A Geometry and Size Independent Failure Criterion for Fracture Prediction in Lead-Free Solder Joints
Bibliographic record
Abstract
ABSTRACT Solder joint fracture due to mechanical loads, such as drop impact and board bending, is a significant reliability concern, but little attention has been paid to the development of methods of predicting solder joint fracture under such loading conditions. This paper evaluates a failure criterion that can predict joint failure independent of joint size and geometry. In the first part of the work, continuous and discrete SAC305 solder joints of different lengths were made between copper bars using standard surface mount processing conditions, and then fractured under various loading combinations: pure tensile stress, mixed tensile and shear stress. The critical loads corresponding to crack initiation in the continuous joints were measured and used to determine the fracture parameters at initiation, G ci and J ci . This serves as a strength property for the solder-substrate system. In the second part of the investigation, fracture of discrete solder joints was simulated using elastic and elasticplastic finite element methods, and crack initiation was predicted using the measured G ci and J ci values for this solder system. The predictions matched reasonably well with the measured values. An interesting observation was that the failure of joints less than 2 mm in length can be predicted using the fracture parameters at initiation from continuous joints.

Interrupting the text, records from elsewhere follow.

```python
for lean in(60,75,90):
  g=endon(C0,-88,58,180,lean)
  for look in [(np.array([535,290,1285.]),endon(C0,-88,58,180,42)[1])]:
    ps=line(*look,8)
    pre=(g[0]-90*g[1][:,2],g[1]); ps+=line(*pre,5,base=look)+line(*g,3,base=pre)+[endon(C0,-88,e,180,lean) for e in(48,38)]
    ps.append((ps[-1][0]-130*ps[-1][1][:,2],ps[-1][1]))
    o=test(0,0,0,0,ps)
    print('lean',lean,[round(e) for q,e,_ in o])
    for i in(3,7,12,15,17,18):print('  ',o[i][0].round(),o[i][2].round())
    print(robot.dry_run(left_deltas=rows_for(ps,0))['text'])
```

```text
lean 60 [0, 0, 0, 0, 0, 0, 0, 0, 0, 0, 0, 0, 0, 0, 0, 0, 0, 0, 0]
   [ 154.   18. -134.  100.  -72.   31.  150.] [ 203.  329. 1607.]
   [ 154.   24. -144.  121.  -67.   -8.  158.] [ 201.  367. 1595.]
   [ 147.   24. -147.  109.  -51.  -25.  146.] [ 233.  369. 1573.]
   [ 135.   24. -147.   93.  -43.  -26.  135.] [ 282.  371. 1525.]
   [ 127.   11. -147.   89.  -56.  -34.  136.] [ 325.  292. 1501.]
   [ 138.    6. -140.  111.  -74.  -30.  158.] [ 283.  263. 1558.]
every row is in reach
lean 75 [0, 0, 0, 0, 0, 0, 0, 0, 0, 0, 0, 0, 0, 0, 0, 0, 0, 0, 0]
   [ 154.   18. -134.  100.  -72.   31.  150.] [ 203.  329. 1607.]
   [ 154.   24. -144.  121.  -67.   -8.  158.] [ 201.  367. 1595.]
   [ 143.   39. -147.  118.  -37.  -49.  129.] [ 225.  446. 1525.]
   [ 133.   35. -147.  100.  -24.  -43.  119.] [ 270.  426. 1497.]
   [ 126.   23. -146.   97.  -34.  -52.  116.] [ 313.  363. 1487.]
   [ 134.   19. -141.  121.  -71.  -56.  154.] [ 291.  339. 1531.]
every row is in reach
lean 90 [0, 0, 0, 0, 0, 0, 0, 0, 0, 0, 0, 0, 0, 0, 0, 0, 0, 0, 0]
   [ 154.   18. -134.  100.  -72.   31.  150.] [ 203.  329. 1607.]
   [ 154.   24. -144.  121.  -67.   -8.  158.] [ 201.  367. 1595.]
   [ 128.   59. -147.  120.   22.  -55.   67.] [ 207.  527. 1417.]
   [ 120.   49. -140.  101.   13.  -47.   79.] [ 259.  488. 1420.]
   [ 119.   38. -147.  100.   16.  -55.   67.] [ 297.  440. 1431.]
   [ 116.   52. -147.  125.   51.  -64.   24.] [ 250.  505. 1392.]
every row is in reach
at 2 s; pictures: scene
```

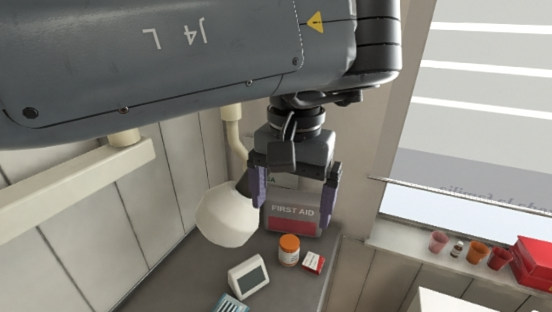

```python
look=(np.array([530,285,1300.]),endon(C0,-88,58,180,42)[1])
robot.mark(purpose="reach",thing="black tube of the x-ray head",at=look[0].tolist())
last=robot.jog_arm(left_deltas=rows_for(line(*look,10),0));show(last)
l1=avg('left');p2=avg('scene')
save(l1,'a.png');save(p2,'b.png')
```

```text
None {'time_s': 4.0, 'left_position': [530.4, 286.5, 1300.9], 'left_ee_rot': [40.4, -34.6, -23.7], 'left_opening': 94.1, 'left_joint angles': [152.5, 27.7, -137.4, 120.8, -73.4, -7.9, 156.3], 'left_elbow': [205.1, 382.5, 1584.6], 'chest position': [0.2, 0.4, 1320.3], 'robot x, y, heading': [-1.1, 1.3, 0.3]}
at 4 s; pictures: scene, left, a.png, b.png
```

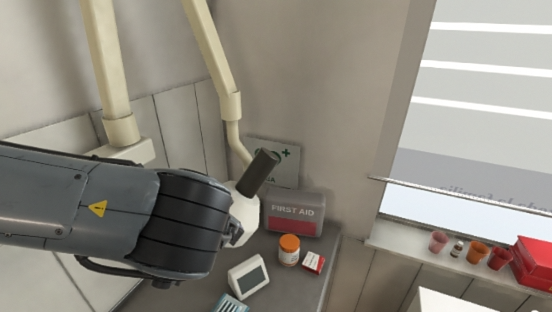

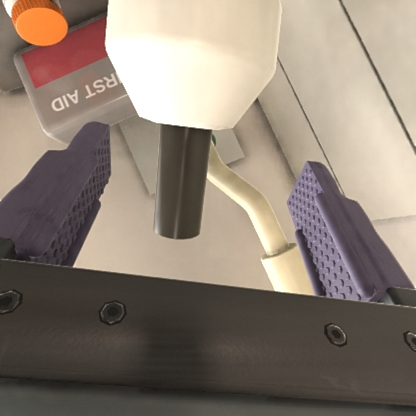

This suggests that G ci and J ci measured in this way should also provide a strength property that is applicable to failure prediction in much smaller microelectronic joints. In fact, some preliminary fracture predictions of solder balls in a PBGA package showed a good agreement with experimental observations. The scope of this study was limited to quasi-static loading, but the methodology can be extended to impact and hightemperature loading conditions.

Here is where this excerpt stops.